ARQUIVO ABERTO
MEMÓRIAS QUE VIRAM HISTÓRIAS
Por que não publiquei Glauber
Rio, 1977
Passados dois meses, ninguém havia respondido. O carteiro só trazia contas a pagar. Mas recebemos uma, aparentemente o primeiro retorno. Muito curioso, abri o envelope e fui direto à assinatura. Ilegível. Li o texto datilografado em duas páginas de papel A4 e, nas primeiras linhas, identifiquei um dos destinatários da nossa busca por livros novos.
A assinatura era de Glauber Rocha. Ele queria publicar a sua obra e mencionava "vários livros" e especialmente uma história do cinema.
Na carta de junho de 1977, Glauber escrevia:"minha 'História do Cinema' tem mil páginas [], é um livro original porque eu revelo entrevistas inéditas com cineastas do mundo todo e conto a História do ponto de vista de um cineasta que viveu por dentro da cozinha. [...] Conto a verdadeira história do Cinema Novo, 15 anos de política e cultura. Não existe bibliografia de cinema que preste no Brasil".
E encerrava assim: "Não quero enviar originais pelo Correio. Mandem alguém ou venham aqui". Através de amigos no Rio consegui o telefone dele. Liguei, ele mesmo atendeu e combinamos uma reunião dois dias depois no Rio.

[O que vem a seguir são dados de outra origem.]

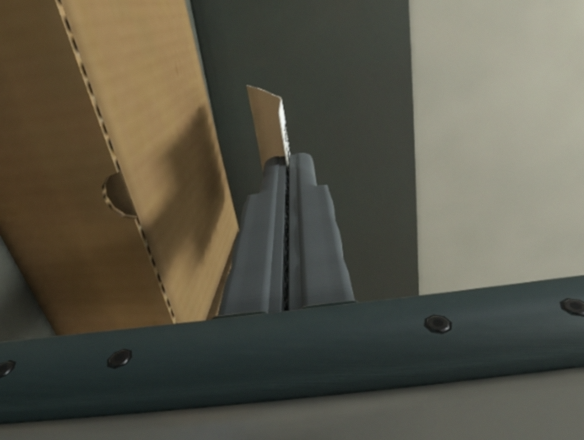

Saí de Porto Alegre com chuva e frio e cheguei ao Rio sob um sol feérico que brilhava num céu sem nuvens. Deixei minha pequena bagagem no hotel e fui direto ao edifício na Lagoa.
Ao sair do elevador, senti um cheiro forte de maconha. Segui o rastro que estava no ar e cheguei ao apê 201, emprestado por um amigo psiquiatra a Glauber Rocha e a sua namorada, uma deslumbrante loura colombiana.
Ao entrar no apartamento com vista para a lagoa Rodrigo de Freitas, Glauber ofereceu-me uma poltrona, uma cerveja e começou um longo, brilhante e exaltado monólogo sobre sua obra como escritor e sobre o potencial cinematográfico que a história do Rio Grande do Sul possuía. Ele sugeria uma filmagem da Guerra dos Farrapos com Marlon Brando no papel do líder da revolução, Bento Gonçalves.
"Eu ligo pra ele e faço o convite. Ele me conhece. Vou propor uma participação na bilheteria." E sugeria ainda que Sônia Braga fosse Anita Garibaldi. "Ela nasceu para ser a Anita", disse. Por fim, mostrou-me dois calhamaços datilografados com cerca de 500 páginas cada um.
O primeiro era uma coletânea de "ensaios e observações filosóficas", e o segundo era um "romance épico" que se chamaria "Django", baseado na vida de João Goulart, o Jango. "Depois eu mostro a História do Cinema."
Eu observava perplexo aquela explosão verborrágica. Ele tinha uma fluência impressionante. Falava sobre o momento de abrandamento da ditadura, da genialidade de Golbery do Couto e Silva, o chefe do Gabinete Civil, que seria o "grande artífice do desmonte do regime", era "o gênio da raça", expressão que ele repetia sempre quando se referia ao Golbery e que acabou ficando célebre.
Depois de quatro horas ouvindo discursos, fui embora. Combinamos que eu retornaria no outro dia. Foi o que fiz. Lá chegando, tudo aconteceu como no dia anterior; mais uma sessão de discursos brilhantes. Ele falava, falava e, de tempos em tempos, fazia uma longa pausa arfando, exausto. Descansava um pouco e voltava a falar, falar.
A conversa (monólogo) acabou no começo da noite porque sua mulher lembrou que os dois tinham uma exibição especial de "Dona Flor e seus Dois Maridos", o filme de Bruno Barreto. Combinei de voltar no dia seguinte para acertar os detalhes do contrato e pegar os originais dos livros. Foi o que fiz.
Cheguei às 15h e toquei a campainha. A loura atendeu a porta e, sem me convidar para entrar, disse constrangida: "o Glauber não pode atender, mas manda dizer que desistiu de publicar os seus livros". E encerrou o assunto, fechando a porta na minha cara.
Fiquei ali parado por uns dois minutos tentando absorver aquele desfecho surreal. À noite voltei para Porto Alegre. Sem livro nenhum, mas pelo menos com esta curiosa história para contar.